THIS
NOTICE DESCRIBES HOW SCITUATE AMBULANCE AND RESCUE CORPS MAY USE AND DISCLOSE YOUR HEALTHCARE INFORMATION AND HOW YOU CAN
OBTAIN ACCESS TO THIS INFORMATION. PLEASE REVIEW IT CAREFULLY.
We are required by law to protect the privacy of your health information and to provide you with a copy of this
notice, which describes the health information privacy practices of our ambulance service. We reserve the right to change
the terms of this Notice and to make any new provisions effective for all protected health information that we maintain. An
individual may obtain a copy of the current Notice from our office at any time.
USES
AND DISCLOSURES
Scituate Ambulance and Rescue Corps may use and disclose your protected health information, without your written
consent or authorization, to provide you with treatment, bill and/or collect payments for service, report communicable disease,
criminal activity and to support our business functions.

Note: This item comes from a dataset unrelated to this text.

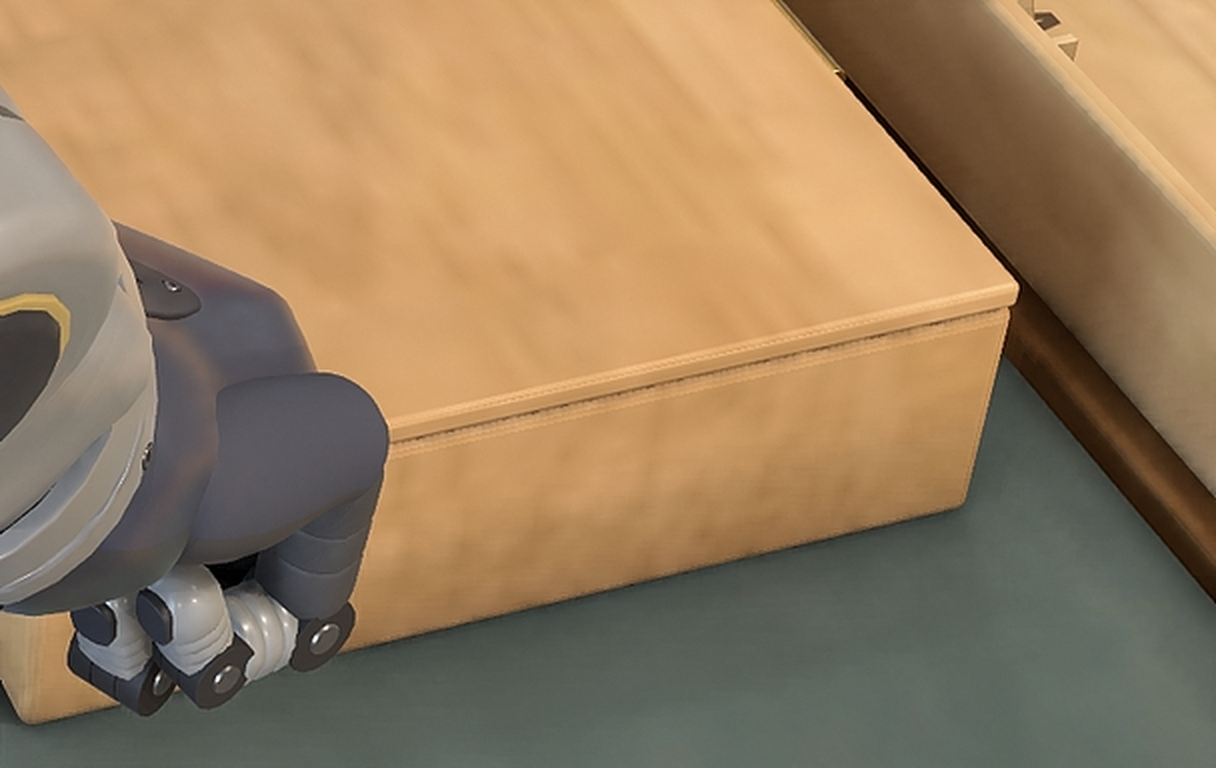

There are certain restrictions on uses and disclosures of treatment
records, which include services for mental illness, developmental disabilities, alcoholism, HIV or drug dependence.
The following categories describe and give examples of different ways we are permitted or required to us and disclose
your protected health information:
Payments: We may use and disclose information for services delivered to you that are to be considered for coverage
by your health plan, to determine your eligibility for benefits, or to issue explanations of benefits to the health plan you
participate.
Health Care Operations: We use and disclose your protected health information to support the operations of our
organization. For example, to evaluate the performance or our staff. We may disclose information to hospital personnel or
other covered entity.
For Treatment: We use your protected health information to provide, coordinate and manage your healthcare and
may include transfer of PHI by radio, telephone, cellular or written record. This will include disclosing protected health
information about you to doctors, nurses, technicians or other healthcare professionals who care for you.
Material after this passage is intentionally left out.